23 Abril 2020
"Você está pronto?" Alessandro pergunta. Tommy ainda está parado, mas não responde. Eu o vejo com a boca aberta, como quando observa as baleias ou os golfinhos, maravilhado como apenas os homens do mar sabem ser, quando, na solidão das travessias, encontram alguém que, no fundo, consideram, seu semelhante. Tommy está imóvel. Ele, sempre animado e pronto à brincadeira, subitamente ficou sério. Passa o binóculo para a gente: "Olhem". E indica para um ponto com o dedo.
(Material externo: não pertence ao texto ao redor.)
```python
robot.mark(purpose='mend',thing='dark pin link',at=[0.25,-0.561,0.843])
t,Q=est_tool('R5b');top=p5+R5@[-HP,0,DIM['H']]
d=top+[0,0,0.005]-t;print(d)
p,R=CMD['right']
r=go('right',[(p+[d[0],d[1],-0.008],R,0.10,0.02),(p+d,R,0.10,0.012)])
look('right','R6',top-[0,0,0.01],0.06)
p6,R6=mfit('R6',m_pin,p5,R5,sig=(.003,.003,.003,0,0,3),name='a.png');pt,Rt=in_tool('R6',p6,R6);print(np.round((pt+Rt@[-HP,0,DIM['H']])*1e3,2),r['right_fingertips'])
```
Enquanto isso, no navio Mare Jonio, todos olham para o radar. Ali também tem uma pequena mancha escura. Tommy está certo. Lá, no meio do deserto azul do Mediterrâneo central, há um bote pequeno e sobrecarregado: 30 pessoas. O motor falhou. Sua única esperança de sobreviver, hoje, aqui onde ninguém mais patrulha, se chama Mediterranea Saving Humans. São 30 pessoas fugindo do nada e da morte, que escaparam da tortura nos campos da Líbia. Como sacerdote, sei que, no fundo, a minha é a missão do "barco de Pedro". Mas eu nunca sonharia em subir em outro "barco de Pedro" um dia para que, juntamente com outros, nos tornássemos literalmente "pescadores de homens".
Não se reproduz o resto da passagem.